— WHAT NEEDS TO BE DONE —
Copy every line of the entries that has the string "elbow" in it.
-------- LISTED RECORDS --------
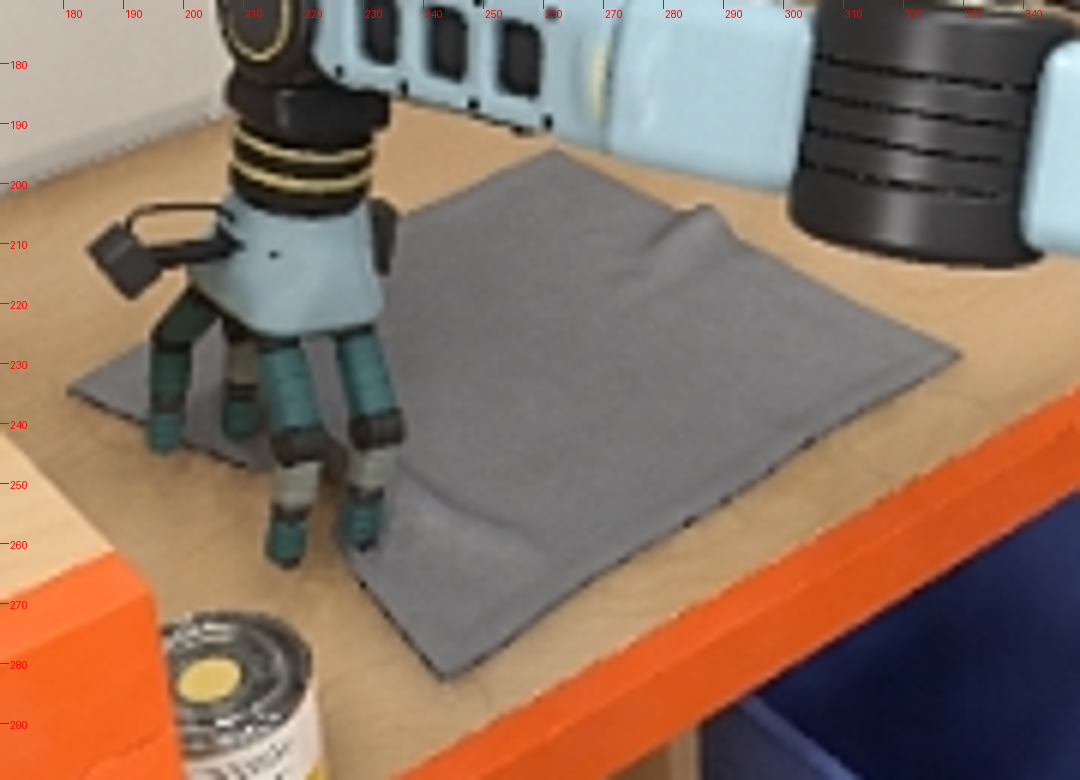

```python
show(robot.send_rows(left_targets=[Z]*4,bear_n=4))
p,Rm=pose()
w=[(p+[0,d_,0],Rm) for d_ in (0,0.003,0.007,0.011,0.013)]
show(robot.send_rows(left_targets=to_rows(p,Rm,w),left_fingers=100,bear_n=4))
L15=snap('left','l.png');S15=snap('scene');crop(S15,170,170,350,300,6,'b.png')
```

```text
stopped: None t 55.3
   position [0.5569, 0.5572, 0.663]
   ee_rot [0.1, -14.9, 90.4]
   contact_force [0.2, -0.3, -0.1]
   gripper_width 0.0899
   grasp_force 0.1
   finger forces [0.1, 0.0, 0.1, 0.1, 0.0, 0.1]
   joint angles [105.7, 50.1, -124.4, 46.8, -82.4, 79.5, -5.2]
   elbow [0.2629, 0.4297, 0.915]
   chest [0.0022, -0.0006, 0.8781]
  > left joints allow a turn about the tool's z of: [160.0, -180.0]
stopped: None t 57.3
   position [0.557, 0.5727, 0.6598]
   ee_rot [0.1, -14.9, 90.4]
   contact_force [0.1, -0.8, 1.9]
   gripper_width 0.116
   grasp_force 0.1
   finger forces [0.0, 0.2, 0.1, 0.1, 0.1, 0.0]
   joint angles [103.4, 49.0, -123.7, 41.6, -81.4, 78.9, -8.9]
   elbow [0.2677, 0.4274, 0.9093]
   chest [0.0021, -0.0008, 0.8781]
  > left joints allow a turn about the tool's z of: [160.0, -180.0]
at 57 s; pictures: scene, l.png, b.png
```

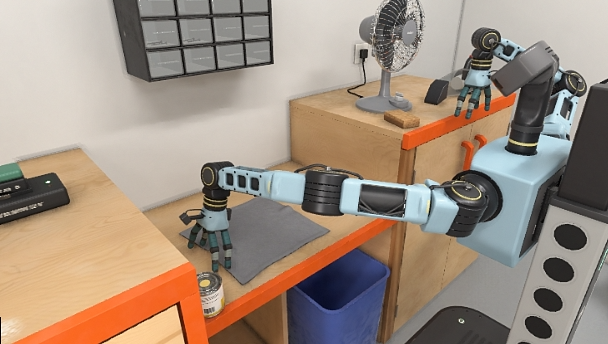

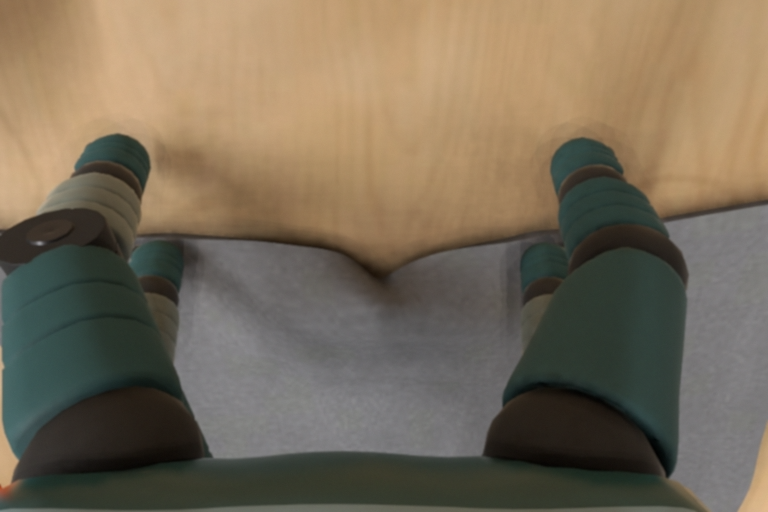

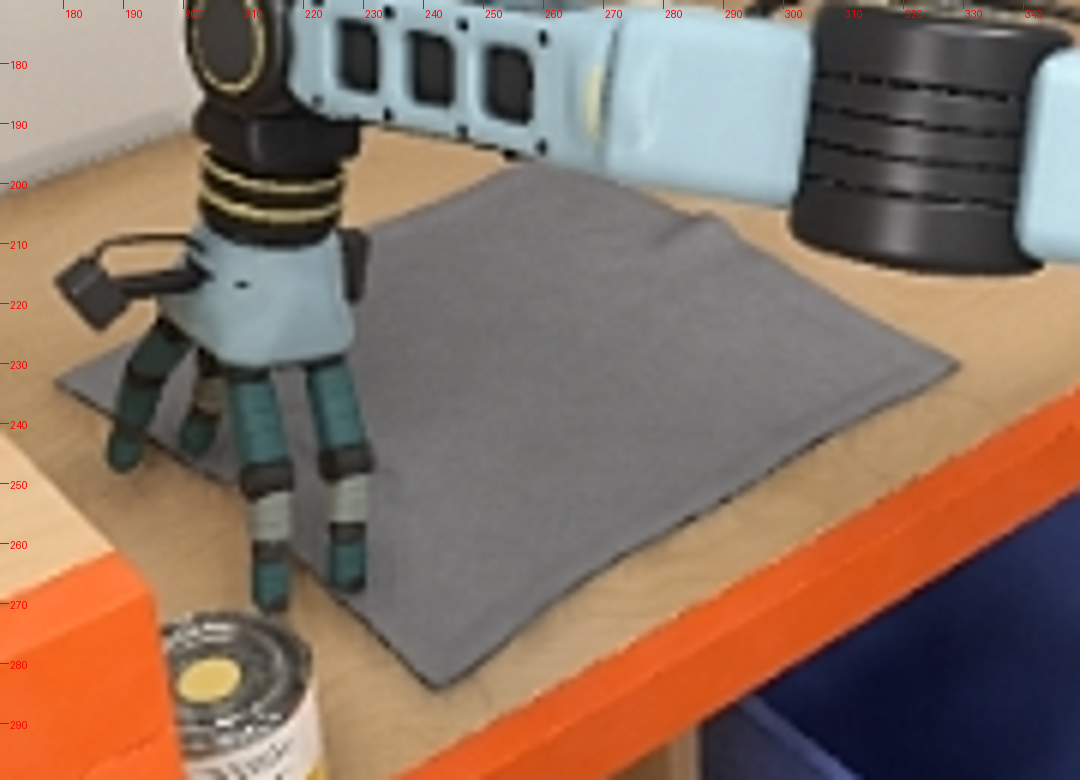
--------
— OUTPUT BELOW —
   elbow [0.2629, 0.4297, 0.915]
   elbow [0.2677, 0.4274, 0.9093]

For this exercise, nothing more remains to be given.